At some time prior to November 28, 1952, petitioner began to negotiate with Morris Brothers Construction Company, which desired to purchase the 53 platted acres of Tract 7. On November 28, 1952, a contract for option of the 53 acres was entered into between J. Olin Stevens and Morris Brothers Construction Company. Representatives of Morris Brothers who negotiated this contract did all their negotiating with petitioner. They were never sure of Stevens' relationship in the transaction and one of them knew of Stevens "only by the fact the deed came back signed by him." After the sale to Morris Brothers the platted tract was changed in designation from "Mar-Lee Manor No. 4" to "Morbro Park" (Nos. 1 and 2).

In the written contract of option to*290 Morris Brothers the optionor agreed to pay the cost of installing combination curb-gutter, sewer laterals and street blacktop. At least two of the contractors hired to install these improvements for Stevens were hired by petitioner and never met nor heard of J. Olin Stevens. At least one of them submitted his periodic bills to petitioner. Curb and gutter stakes were applied for at the City Engineer's office by petitioner. All of the bills relating to these improvements were paid by Stevens (or his attorney). The Nevin Group lent money to Stevens to accomplish this development.

During 1952, the Nevin Group sold some of the water rights and water stock acquired with the purchases of the southwest Denver land here involved to Adolph Coors Brewing Company. Petitioner's share of the gain from these sales was $1,466.67 and $1,237.50, respectively. He reported these amounts as capital gains, but respondent has determined them to be ordinary income.

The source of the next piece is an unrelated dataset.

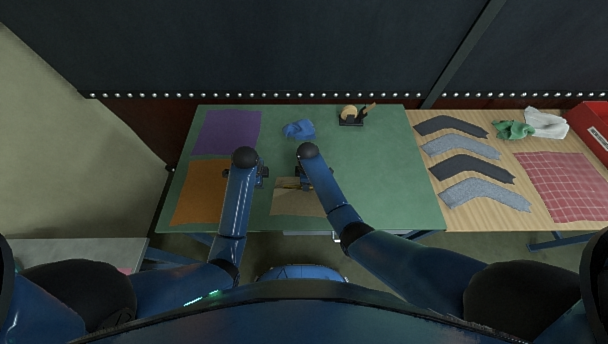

The preliminary plat map of Tracts 3 and 5 (Mar-Lee Manor No. 3), which was drawn up on December 6, 1951, as previously found, supra, was given final approval by local authorities on January 14, 1953. On March 30, 1953, petitioner, for the*291 Kal Group, conveyed 72.99 acres of Tracts 3 and 5 (Mar-Lee Manor No. 3) to Nevin Construction Company. At trial petitioner testified, "It was sold by the Kal Group to Nevin Construction Company because I decided to subdivide it." For the purchase of the 72.99 acres, Nevin Construction Company signed a note and deed of trust in the aggregate amount of $224,250. Petitioner's share of the gain from this sale to Nevin Construction was $32,472.93 for 1953. He reported this amount as capital gain but respondent determined it to be ordinary income. One week after the sale to Nevin Construction, on April 6, 1953, Nevin Construction sold 21 lots and optioned 79 more out of the 72.99 acres of Mar-Lee Manor No. 3 just acquired from the Kal Group to Globe Land Company. Some time prior to May 21, 1953, petitioner concluded an agreement with K. C. Ensor, a Denver builder for the sale of 177 lots in Mar-Lee Manor No. 3. It was not until the contract was actually signed that Ensor learned that petitioner was acting in his capacity as president of Nevin Construction Company rather than individually and that Nevin Construction was the owner and seller of the lots.

On or about January 4, 1954, petitioner, *292 acting for the Kal Group, sold to Burns Realty Company 7.46 acres of the unplatted portion of Tract 5 not previously sold to Nevin Construction, together with some of the Salisbury water stock. Petitioner's share of the gains on these transactions was $3,803.40. This amount was reported as capital gain in petitioner's 1954 return, but respondent determined it to be ordinary income.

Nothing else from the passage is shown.